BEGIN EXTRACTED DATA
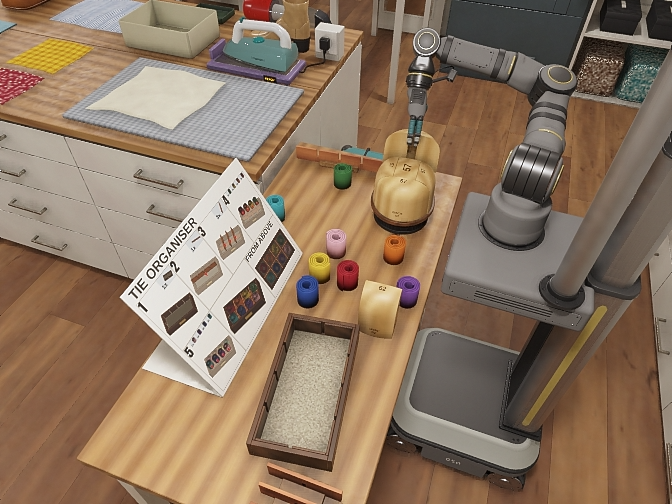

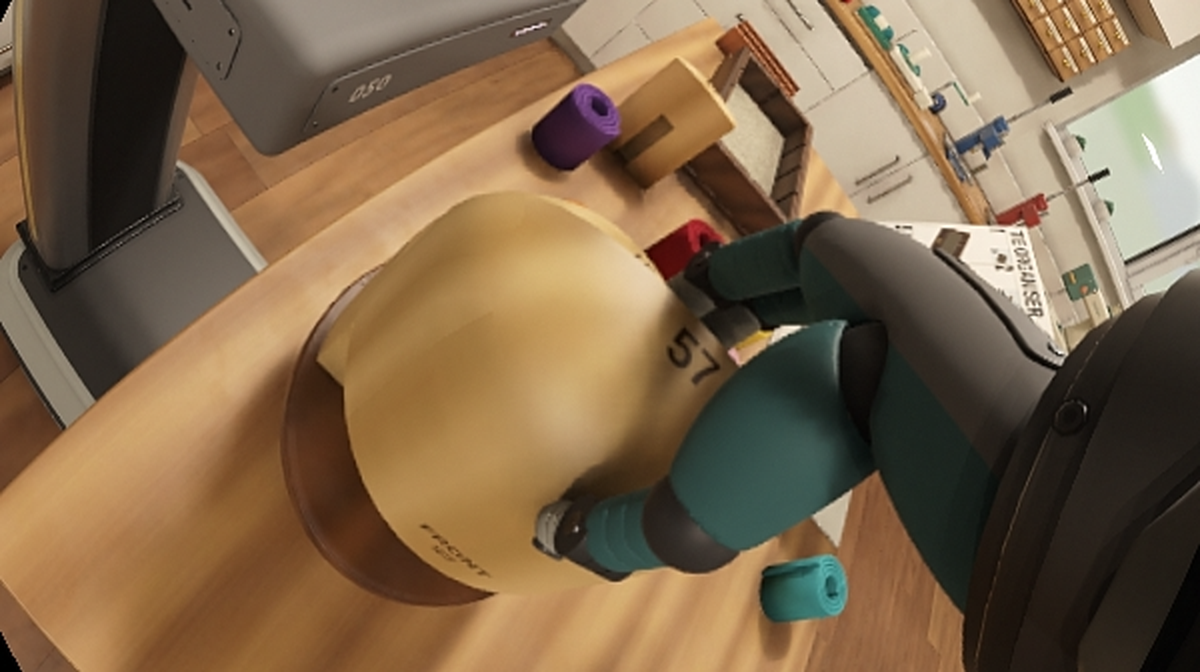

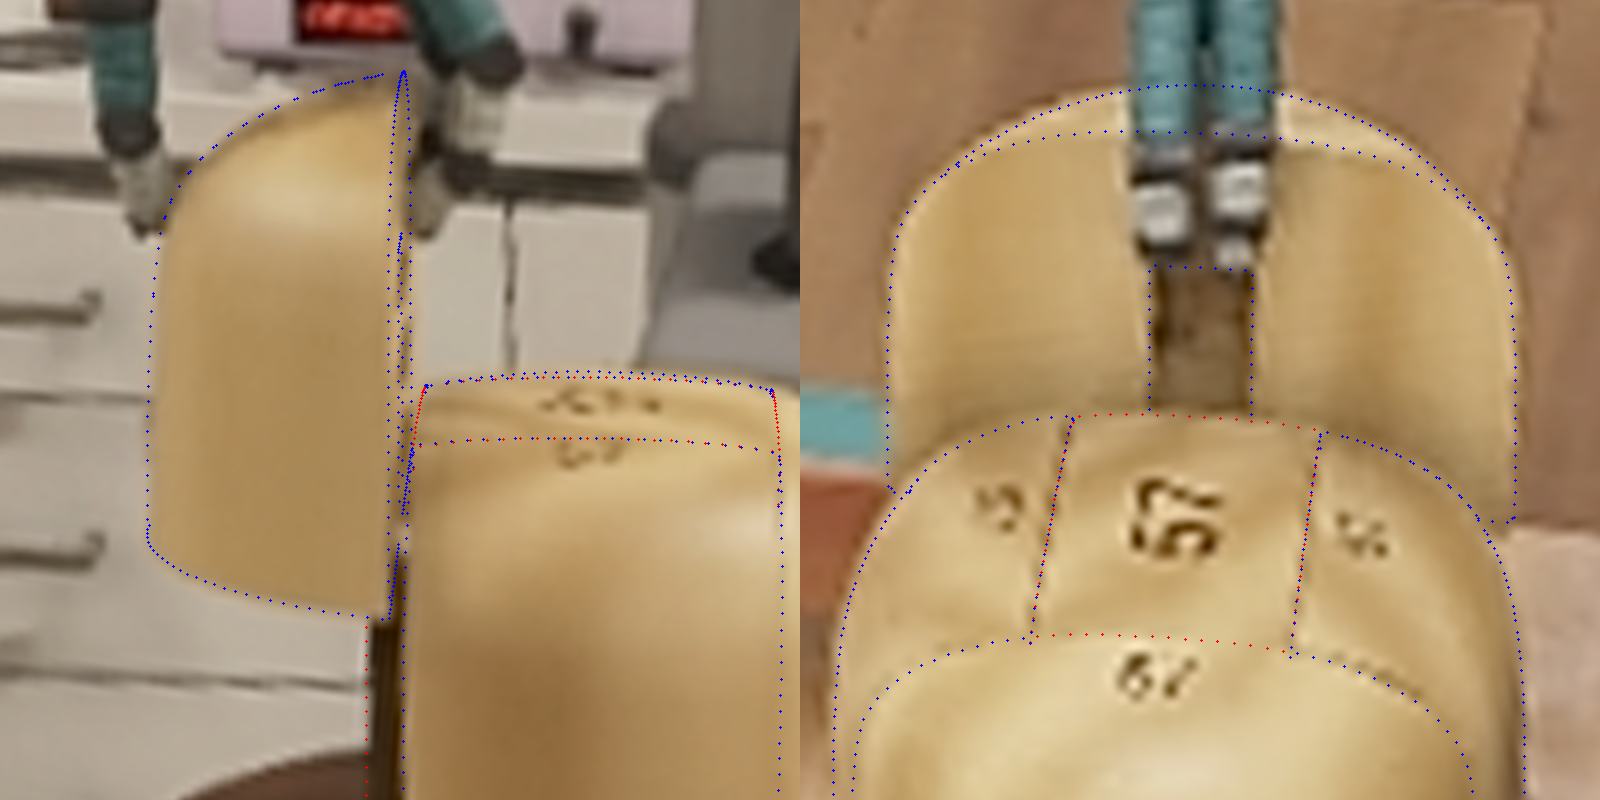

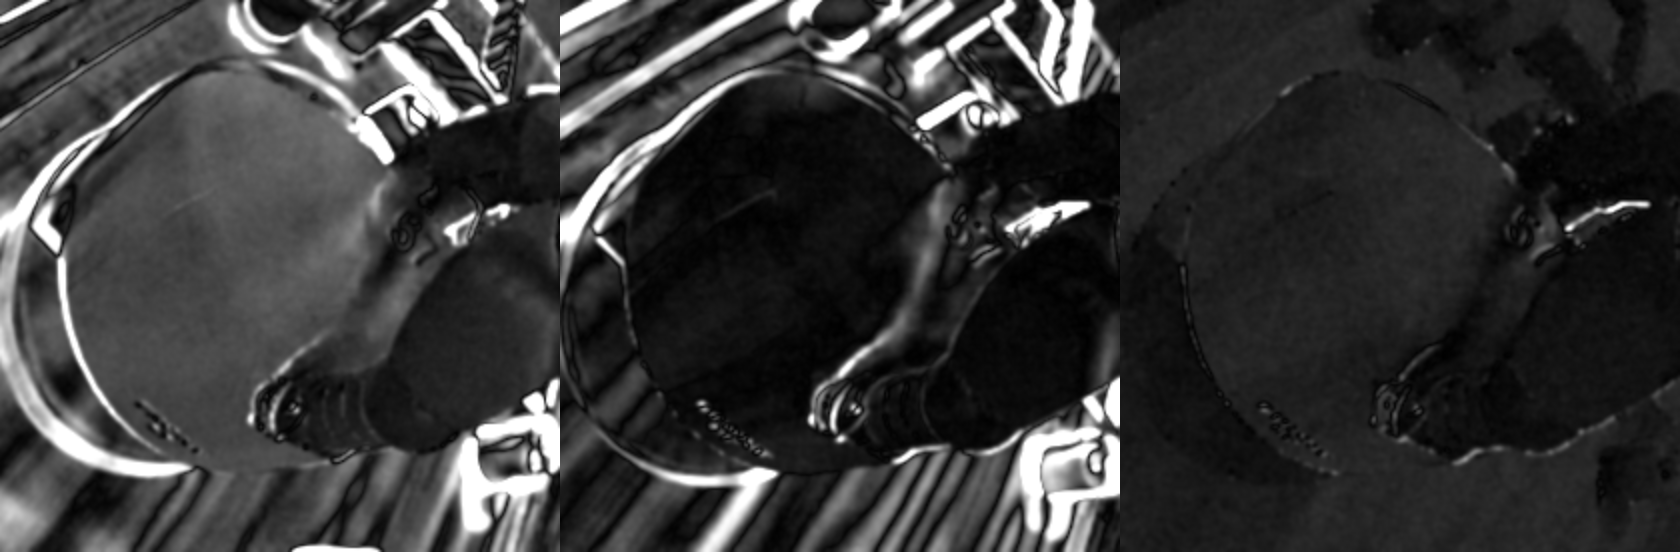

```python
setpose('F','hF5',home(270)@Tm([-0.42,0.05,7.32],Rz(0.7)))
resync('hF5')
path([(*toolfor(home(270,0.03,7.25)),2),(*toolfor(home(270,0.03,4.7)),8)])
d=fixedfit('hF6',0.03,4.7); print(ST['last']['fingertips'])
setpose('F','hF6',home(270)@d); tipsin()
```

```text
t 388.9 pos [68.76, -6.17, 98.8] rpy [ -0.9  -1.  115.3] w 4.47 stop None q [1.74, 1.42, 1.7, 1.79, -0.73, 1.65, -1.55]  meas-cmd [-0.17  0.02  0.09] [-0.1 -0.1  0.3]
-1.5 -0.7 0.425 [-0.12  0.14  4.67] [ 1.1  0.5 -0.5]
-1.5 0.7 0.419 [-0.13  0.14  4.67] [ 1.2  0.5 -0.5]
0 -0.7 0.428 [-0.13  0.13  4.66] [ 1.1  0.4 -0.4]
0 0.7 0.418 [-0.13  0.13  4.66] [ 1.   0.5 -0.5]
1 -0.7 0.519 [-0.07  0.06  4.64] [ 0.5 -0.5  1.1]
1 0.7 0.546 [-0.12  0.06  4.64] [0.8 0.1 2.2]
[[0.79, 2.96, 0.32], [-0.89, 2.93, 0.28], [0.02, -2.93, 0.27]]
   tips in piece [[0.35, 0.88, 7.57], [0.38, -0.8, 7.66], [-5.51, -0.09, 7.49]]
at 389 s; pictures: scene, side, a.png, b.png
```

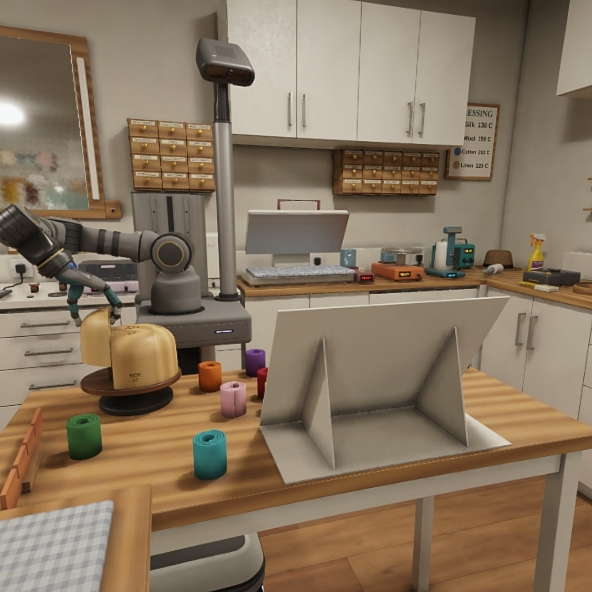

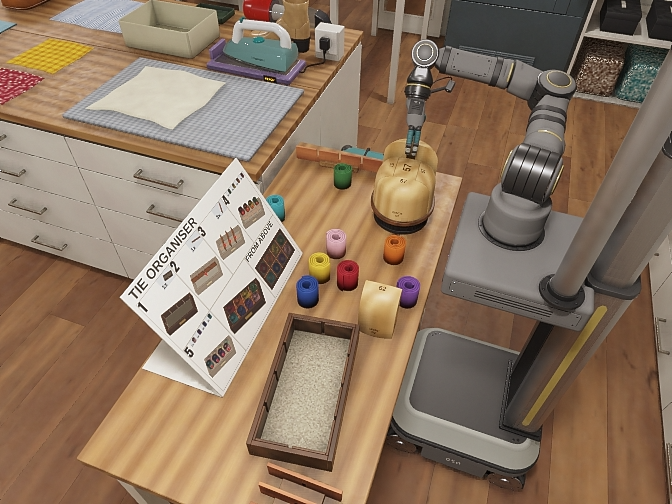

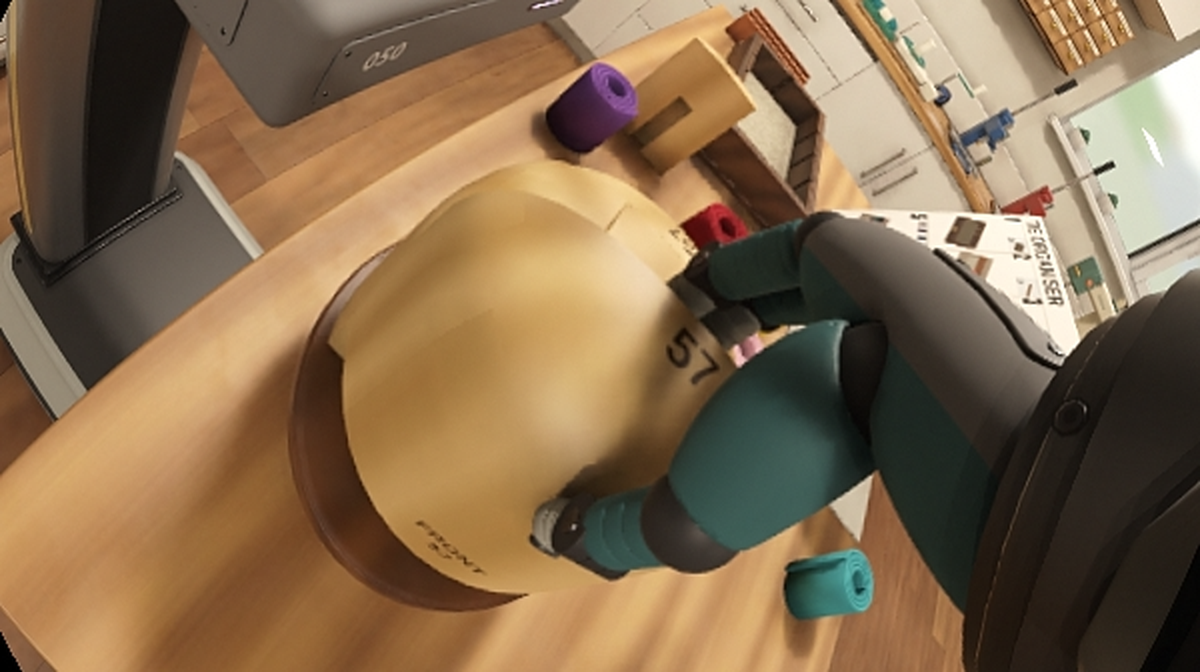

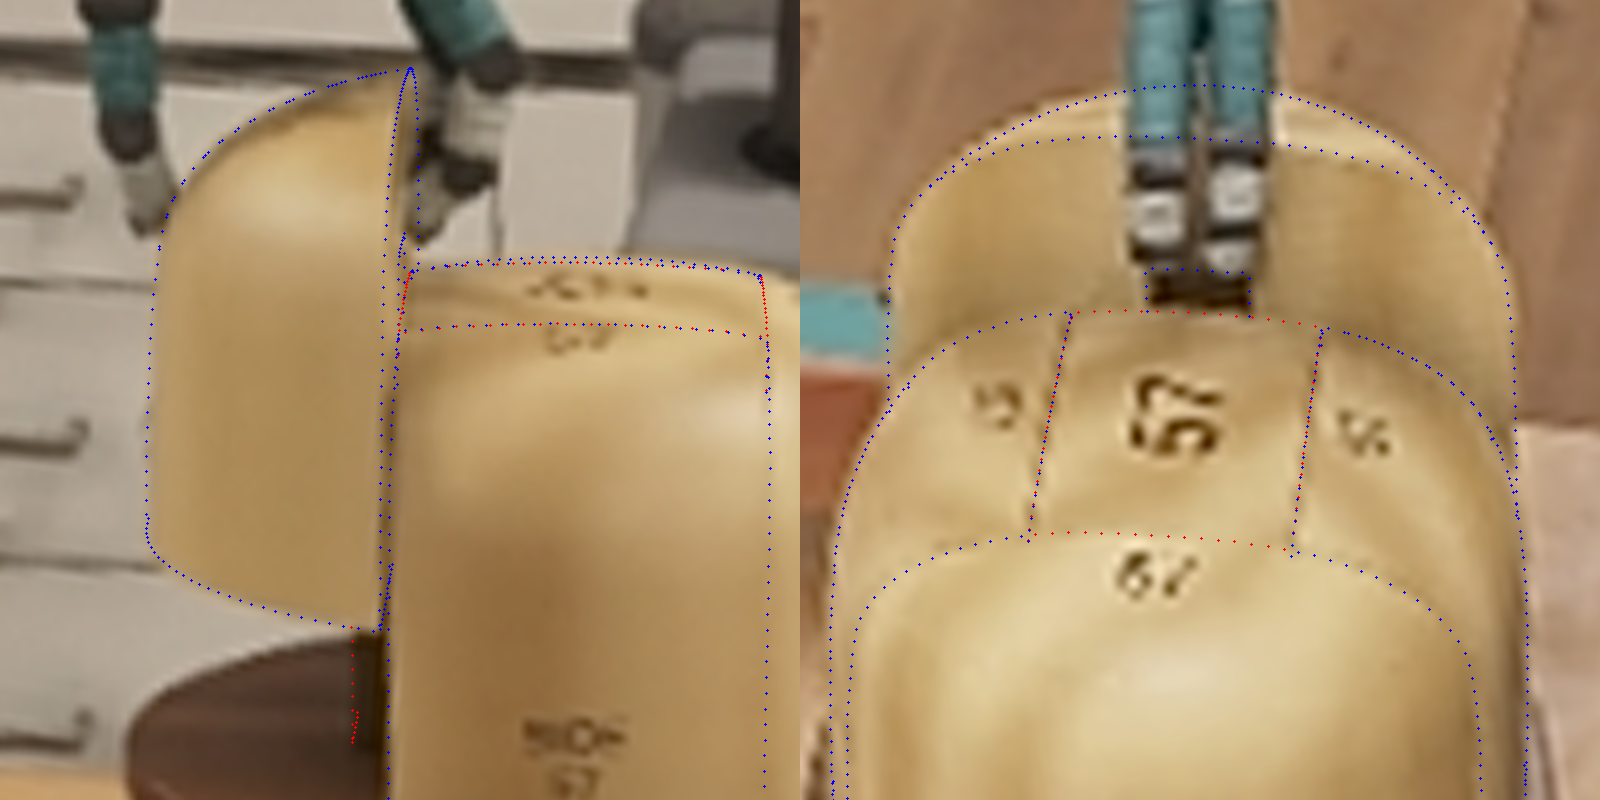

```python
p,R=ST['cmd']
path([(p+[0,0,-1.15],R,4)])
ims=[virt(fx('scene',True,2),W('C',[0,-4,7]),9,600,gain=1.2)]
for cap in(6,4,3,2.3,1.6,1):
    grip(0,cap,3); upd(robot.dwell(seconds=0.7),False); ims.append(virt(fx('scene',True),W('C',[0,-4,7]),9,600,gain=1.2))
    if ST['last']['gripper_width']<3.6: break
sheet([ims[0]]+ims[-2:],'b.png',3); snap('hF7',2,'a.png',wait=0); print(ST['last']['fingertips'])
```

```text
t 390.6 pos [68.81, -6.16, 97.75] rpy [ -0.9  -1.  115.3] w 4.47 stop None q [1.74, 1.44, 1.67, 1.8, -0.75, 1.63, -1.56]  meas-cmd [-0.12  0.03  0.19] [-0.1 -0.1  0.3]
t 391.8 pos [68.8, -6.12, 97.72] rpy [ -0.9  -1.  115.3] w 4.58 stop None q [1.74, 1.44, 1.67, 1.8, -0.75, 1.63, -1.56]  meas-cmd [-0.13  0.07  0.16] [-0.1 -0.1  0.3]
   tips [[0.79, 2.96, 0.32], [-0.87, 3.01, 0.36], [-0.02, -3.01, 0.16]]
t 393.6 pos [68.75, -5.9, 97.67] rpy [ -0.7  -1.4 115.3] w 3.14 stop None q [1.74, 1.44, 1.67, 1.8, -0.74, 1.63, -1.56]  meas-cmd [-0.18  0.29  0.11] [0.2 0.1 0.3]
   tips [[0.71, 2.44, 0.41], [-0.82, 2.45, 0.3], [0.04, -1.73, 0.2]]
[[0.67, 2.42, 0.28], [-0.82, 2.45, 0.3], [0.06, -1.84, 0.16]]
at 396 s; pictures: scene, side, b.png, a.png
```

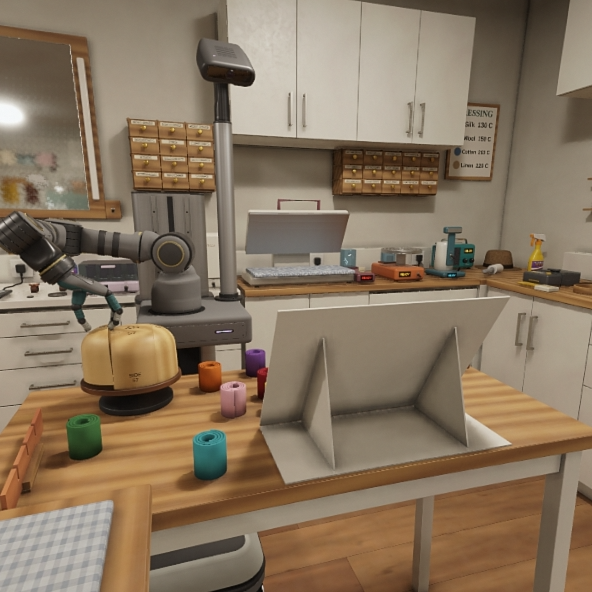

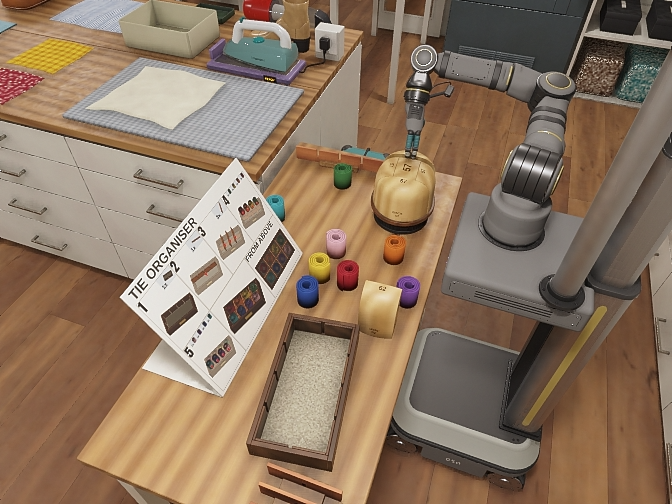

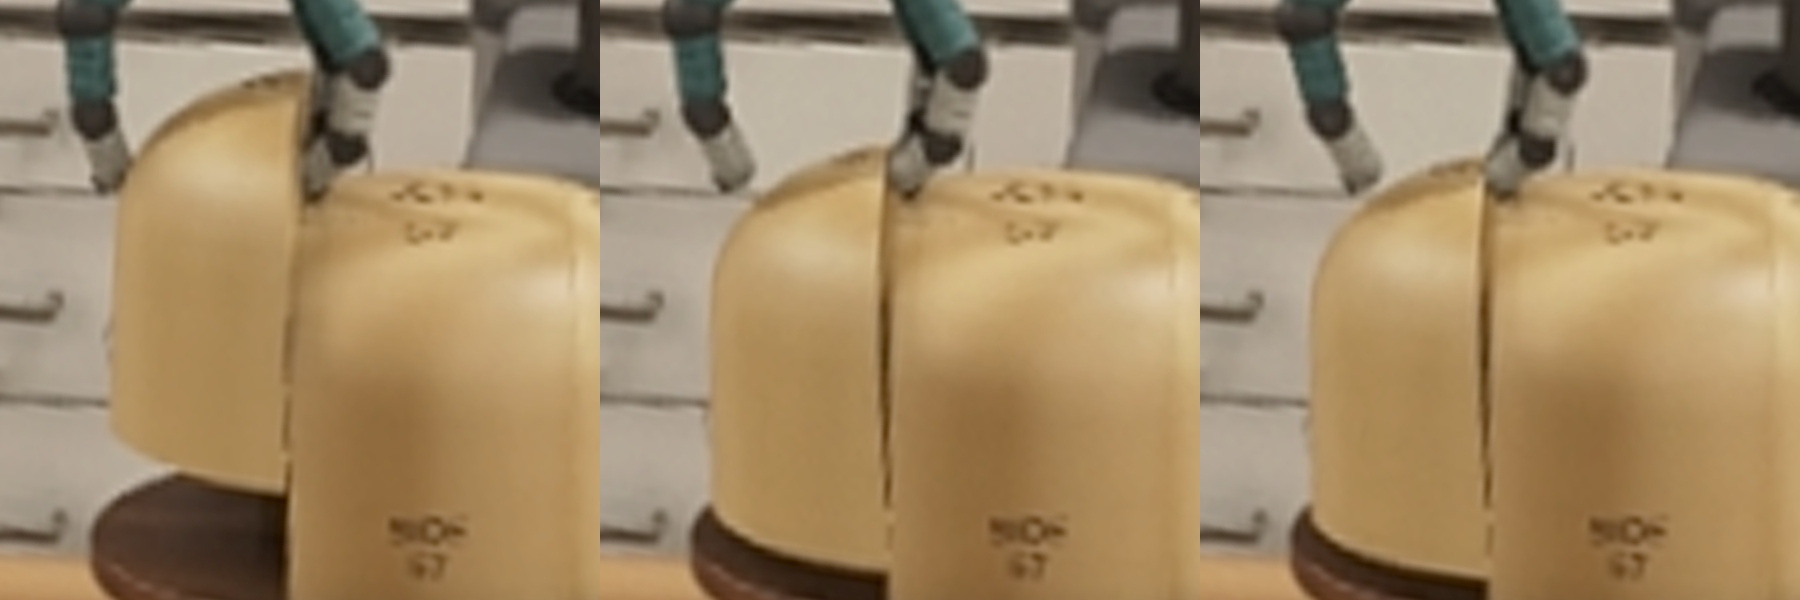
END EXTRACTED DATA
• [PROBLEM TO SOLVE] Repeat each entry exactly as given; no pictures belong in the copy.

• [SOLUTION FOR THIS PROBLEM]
```python
setpose('F','hF5',home(270)@Tm([-0.42,0.05,7.32],Rz(0.7)))
resync('hF5')
path([(*toolfor(home(270,0.03,7.25)),2),(*toolfor(home(270,0.03,4.7)),8)])
d=fixedfit('hF6',0.03,4.7); print(ST['last']['fingertips'])
setpose('F','hF6',home(270)@d); tipsin()
```

```text
t 388.9 pos [68.76, -6.17, 98.8] rpy [ -0.9  -1.  115.3] w 4.47 stop None q [1.74, 1.42, 1.7, 1.79, -0.73, 1.65, -1.55]  meas-cmd [-0.17  0.02  0.09] [-0.1 -0.1  0.3]
-1.5 -0.7 0.425 [-0.12  0.14  4.67] [ 1.1  0.5 -0.5]
-1.5 0.7 0.419 [-0.13  0.14  4.67] [ 1.2  0.5 -0.5]
0 -0.7 0.428 [-0.13  0.13  4.66] [ 1.1  0.4 -0.4]
0 0.7 0.418 [-0.13  0.13  4.66] [ 1.   0.5 -0.5]
1 -0.7 0.519 [-0.07  0.06  4.64] [ 0.5 -0.5  1.1]
1 0.7 0.546 [-0.12  0.06  4.64] [0.8 0.1 2.2]
[[0.79, 2.96, 0.32], [-0.89, 2.93, 0.28], [0.02, -2.93, 0.27]]
   tips in piece [[0.35, 0.88, 7.57], [0.38, -0.8, 7.66], [-5.51, -0.09, 7.49]]
at 389 s; pictures: scene, side, a.png, b.png
```





```python
p,R=ST['cmd']
path([(p+[0,0,-1.15],R,4)])
ims=[virt(fx('scene',True,2),W('C',[0,-4,7]),9,600,gain=1.2)]
for cap in(6,4,3,2.3,1.6,1):
    grip(0,cap,3); upd(robot.dwell(seconds=0.7),False); ims.append(virt(fx('scene',True),W('C',[0,-4,7]),9,600,gain=1.2))
    if ST['last']['gripper_width']<3.6: break
sheet([ims[0]]+ims[-2:],'b.png',3); snap('hF7',2,'a.png',wait=0); print(ST['last']['fingertips'])
```

```text
t 390.6 pos [68.81, -6.16, 97.75] rpy [ -0.9  -1.  115.3] w 4.47 stop None q [1.74, 1.44, 1.67, 1.8, -0.75, 1.63, -1.56]  meas-cmd [-0.12  0.03  0.19] [-0.1 -0.1  0.3]
t 391.8 pos [68.8, -6.12, 97.72] rpy [ -0.9  -1.  115.3] w 4.58 stop None q [1.74, 1.44, 1.67, 1.8, -0.75, 1.63, -1.56]  meas-cmd [-0.13  0.07  0.16] [-0.1 -0.1  0.3]
   tips [[0.79, 2.96, 0.32], [-0.87, 3.01, 0.36], [-0.02, -3.01, 0.16]]
t 393.6 pos [68.75, -5.9, 97.67] rpy [ -0.7  -1.4 115.3] w 3.14 stop None q [1.74, 1.44, 1.67, 1.8, -0.74, 1.63, -1.56]  meas-cmd [-0.18  0.29  0.11] [0.2 0.1 0.3]
   tips [[0.71, 2.44, 0.41], [-0.82, 2.45, 0.3], [0.04, -1.73, 0.2]]
[[0.67, 2.42, 0.28], [-0.82, 2.45, 0.3], [0.06, -1.84, 0.16]]
at 396 s; pictures: scene, side, b.png, a.png
```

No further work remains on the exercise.